Considering that 2014’s John Wick is one of the decade’s truly great action flicks, and perhaps the decade’s greatest action-flick surprise, I was hugely psyched for director Chad Stahelski’s John Wick: Chapter 2, largely because the original’s $42-million domestic gross didn’t suggest there’d be a second chapter. (Had I known earlier, I would’ve purchased stock in tailored black-on-black suits and squib explosives.) So maybe I should’ve entered with lower expectations, because I found much of JW:C2 a snooze – a film of beautifully choreographed shootouts and hand-to-knife combat too frequently interrupted by conversational pauses that felt longer than most movie previews. While I never thought I’d write this, Keanu Reeves may also, for once, be over-thinking his role, as even Wick’s throwaway retorts are delivered (after a pause) with a scrunched expression that I think is meant to imply inner turmoil, but instead suggests Reeves mentally translating his dialogue into English from a teleprompter’s Sanskrit.

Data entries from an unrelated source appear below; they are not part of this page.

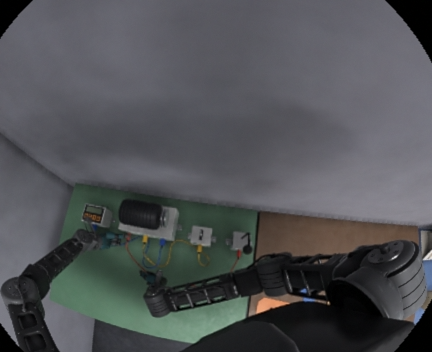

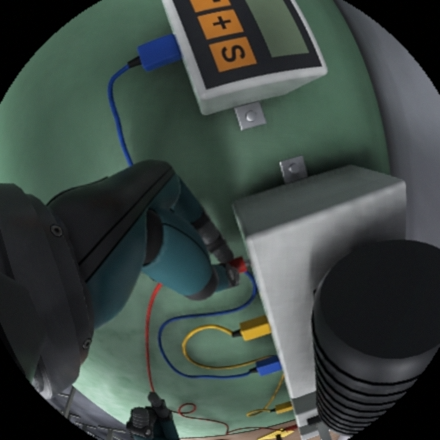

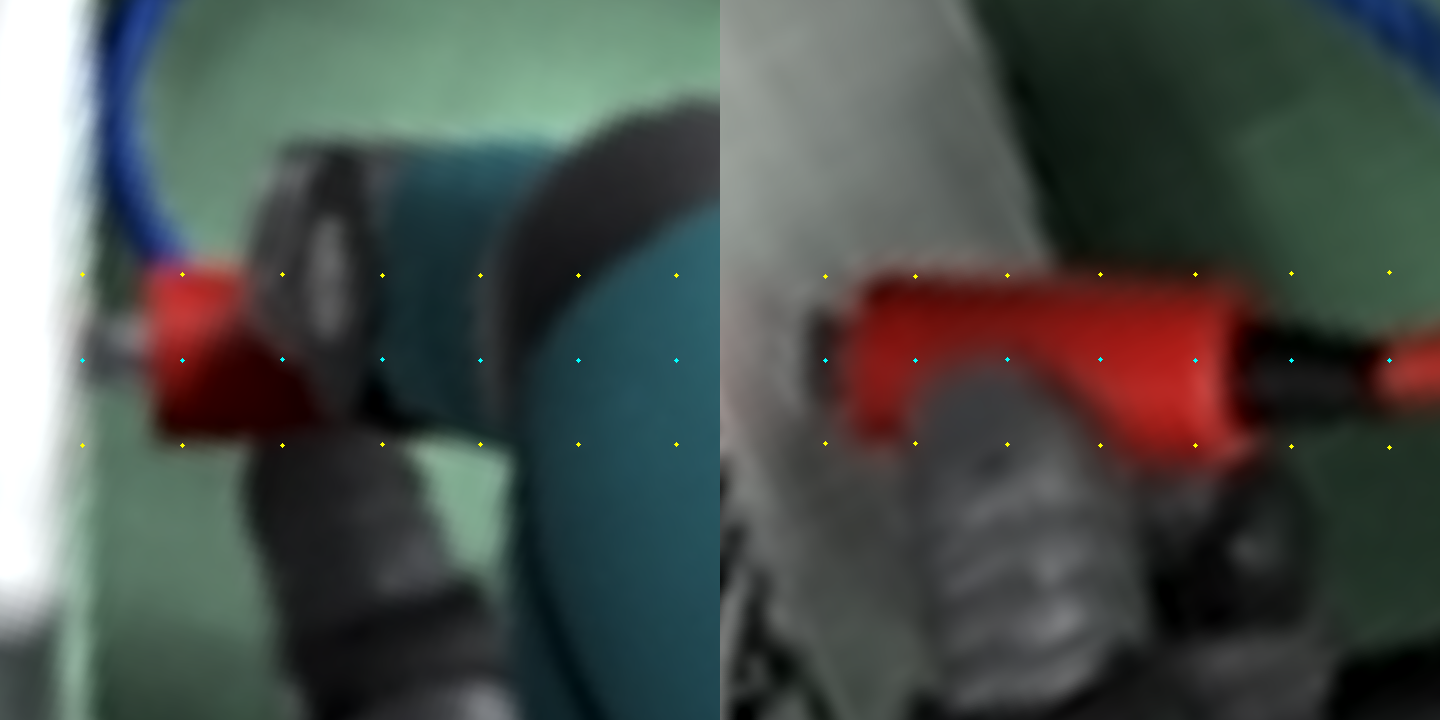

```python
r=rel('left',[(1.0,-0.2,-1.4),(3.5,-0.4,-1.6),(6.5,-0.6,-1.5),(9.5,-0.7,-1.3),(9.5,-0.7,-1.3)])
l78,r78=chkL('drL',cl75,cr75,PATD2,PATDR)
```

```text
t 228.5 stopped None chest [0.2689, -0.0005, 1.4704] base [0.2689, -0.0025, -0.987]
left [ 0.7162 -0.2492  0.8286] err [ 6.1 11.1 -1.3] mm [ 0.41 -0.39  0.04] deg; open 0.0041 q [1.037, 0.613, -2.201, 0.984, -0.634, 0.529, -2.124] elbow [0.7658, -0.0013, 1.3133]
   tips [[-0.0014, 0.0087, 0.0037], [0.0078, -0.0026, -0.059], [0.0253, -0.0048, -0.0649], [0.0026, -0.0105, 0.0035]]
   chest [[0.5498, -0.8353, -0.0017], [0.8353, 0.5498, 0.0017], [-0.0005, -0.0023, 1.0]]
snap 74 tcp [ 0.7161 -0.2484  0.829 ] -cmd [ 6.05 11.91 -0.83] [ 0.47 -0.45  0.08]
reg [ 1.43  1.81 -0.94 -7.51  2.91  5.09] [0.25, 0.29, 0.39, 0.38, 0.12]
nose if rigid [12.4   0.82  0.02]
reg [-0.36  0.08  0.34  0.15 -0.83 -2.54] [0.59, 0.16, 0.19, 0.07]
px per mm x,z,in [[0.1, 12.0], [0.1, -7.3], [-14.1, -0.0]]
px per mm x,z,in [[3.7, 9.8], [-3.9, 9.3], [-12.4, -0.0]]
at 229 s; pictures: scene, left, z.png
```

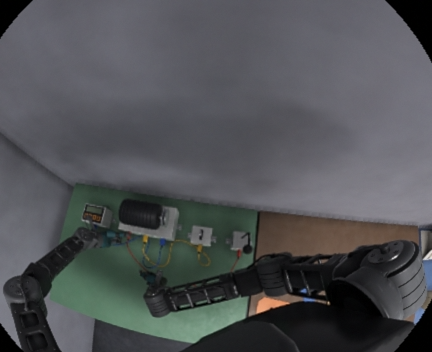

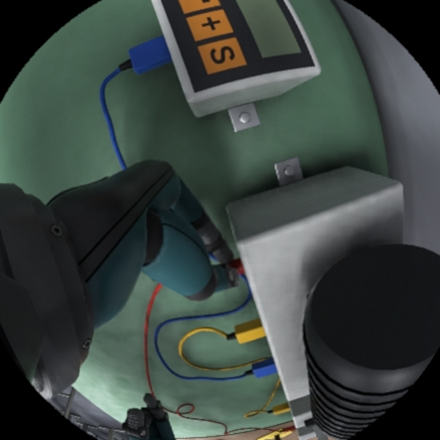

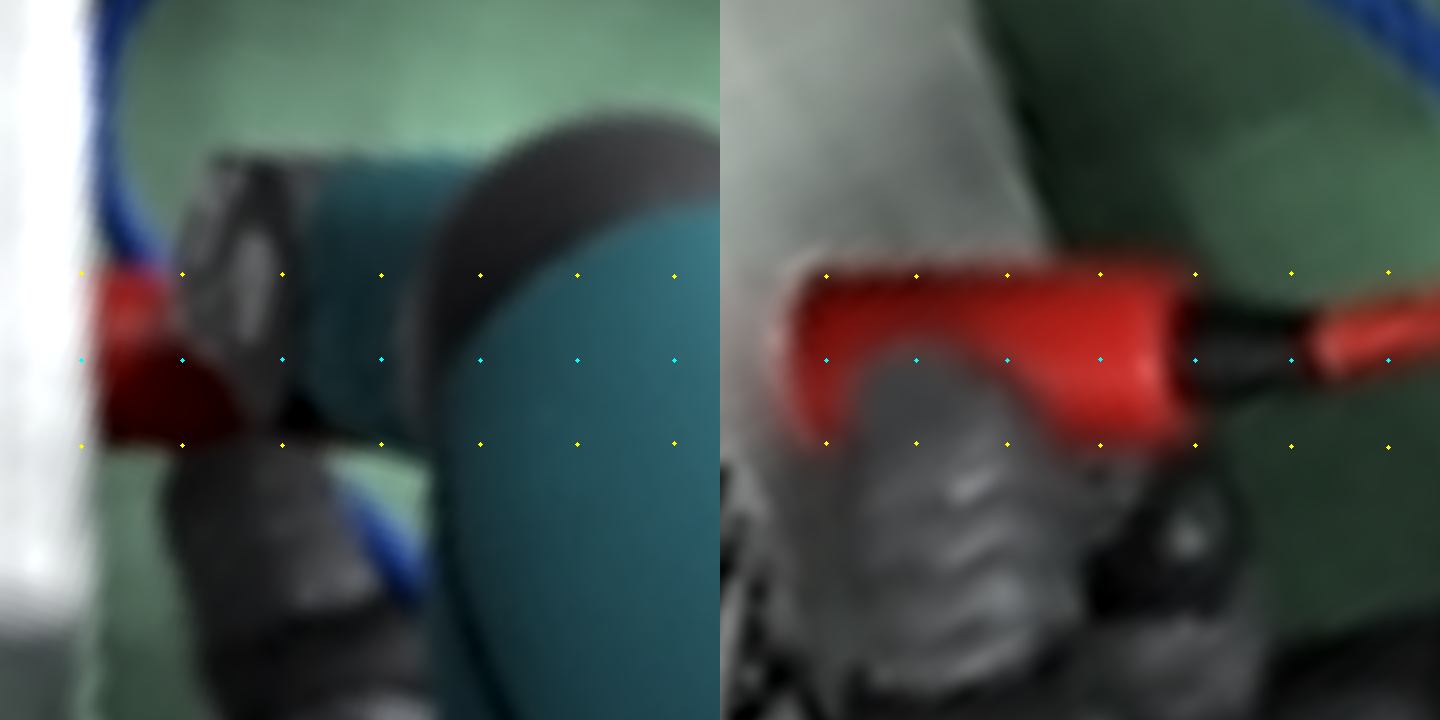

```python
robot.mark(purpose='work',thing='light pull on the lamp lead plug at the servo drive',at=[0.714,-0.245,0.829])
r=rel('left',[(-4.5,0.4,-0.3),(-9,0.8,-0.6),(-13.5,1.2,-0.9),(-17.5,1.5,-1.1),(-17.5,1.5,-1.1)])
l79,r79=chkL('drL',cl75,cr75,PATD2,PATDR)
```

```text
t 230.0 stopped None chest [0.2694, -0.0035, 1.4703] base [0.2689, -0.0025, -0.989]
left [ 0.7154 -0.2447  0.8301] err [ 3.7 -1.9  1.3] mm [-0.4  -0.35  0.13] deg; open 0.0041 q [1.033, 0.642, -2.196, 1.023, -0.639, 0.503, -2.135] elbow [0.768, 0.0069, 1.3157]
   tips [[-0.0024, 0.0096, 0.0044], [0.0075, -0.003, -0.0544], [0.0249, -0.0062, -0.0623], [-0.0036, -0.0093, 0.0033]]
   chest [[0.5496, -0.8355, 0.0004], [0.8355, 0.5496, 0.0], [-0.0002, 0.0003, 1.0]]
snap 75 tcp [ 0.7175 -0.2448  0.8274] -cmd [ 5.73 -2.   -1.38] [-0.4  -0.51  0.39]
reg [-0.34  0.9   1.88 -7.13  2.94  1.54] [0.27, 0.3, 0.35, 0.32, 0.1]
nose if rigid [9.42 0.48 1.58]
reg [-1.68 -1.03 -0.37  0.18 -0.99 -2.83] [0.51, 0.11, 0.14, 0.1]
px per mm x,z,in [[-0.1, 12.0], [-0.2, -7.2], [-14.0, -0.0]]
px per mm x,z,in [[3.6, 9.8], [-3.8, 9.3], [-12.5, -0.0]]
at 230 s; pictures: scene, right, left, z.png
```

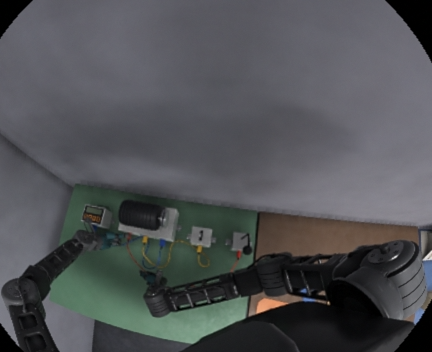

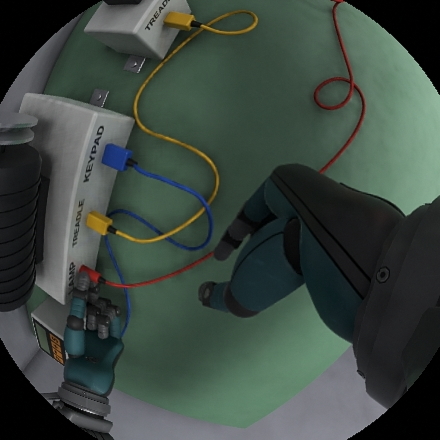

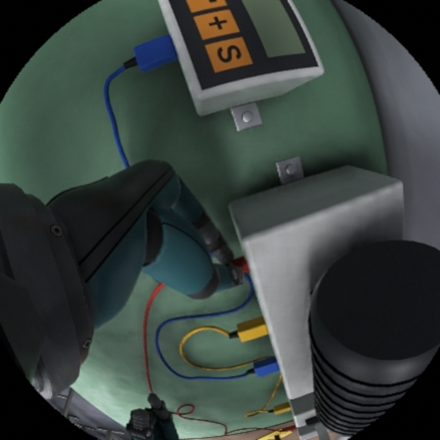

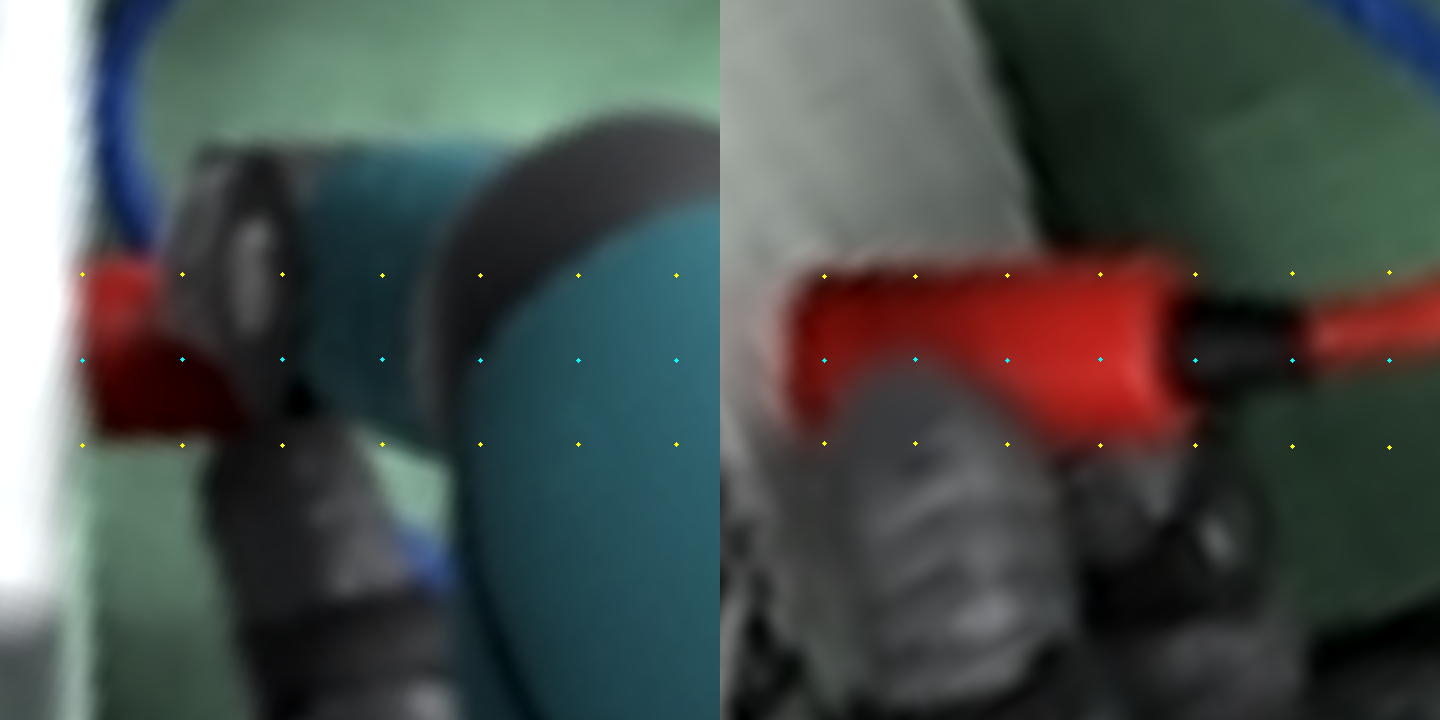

Still, a few scenes are legitimately spectacular; I loved Wick’s battle with an unkillable Sumo-sized assailant and the subway-terminal gunfight involving silencers, with the passers-by not noticing the bullets whizzing past them. While the plot is little more than “Wick comes out of retirement again,” there are loads of engaging details (especially the old-timey telephone-operator system) and supporting figures, with the topnotch cast including Ian McShane, Lance Reddick, Peter Serafinowicz, a silent Ruby Rose, and Reeves’ Matrix co-star Laurence Fishburne, who delivers as close to a Samuel L. Jackson performance as we’re likely to get from him. And with the final 20 minutes echoing both Touch of Evil and Angels in America, the movie is nothing if not ambitious. Hopefully, though, chapter three will give us a Wick that doesn’t so routinely lose its fire.

The Lego Batman Movie

THE LEGO BATMAN MOVIE

So as not to bury the lede, let me state that The Lego Batman Movie is, for the most part, a lot of fun. Returning to his film-stealing role from 2014’s The Lego Movie, Will Arnett is a consistent riot as a relentlessly self-aggrandizing Dark Knight, and director Chris McKay and his quintet of screenwriters make frequently marvelous comedic hay out of 78 years of superhero mythology. (The Justice League cameo and Robin’s transition into Nightwing are handled with particular deftness.) The jokes fly fast and furious; the vocal talents led by Ralph Fiennes, Rosario Dawson, and Arnett’s Arrested Development nephew Michael Cera are winning; the references are dizzying and oftentimes delightfully obscure (The Condiment King? Must Love Dogs?). Yet for too much of its length, this parody of comic-book blockbusters proves inseparable from the genuine article, with the action set pieces, even the satiric ones, as boring as they generally are in any number of Marvel and DC efforts, and the effects lacking the colored-block tactility that made the original so novel and visually arresting. I’d have happily traded all of the film’s action-packed Bat-mania for just a few more simple, hysterical scenes of our antihero microwaving lobster thermidor or cackling at the romantic conclusion to Jerry Maguire. But with The Lego Ninjago Movie due in mere months, don’t expect this toy-commercial-in-franchise-form to get subtler any time soon.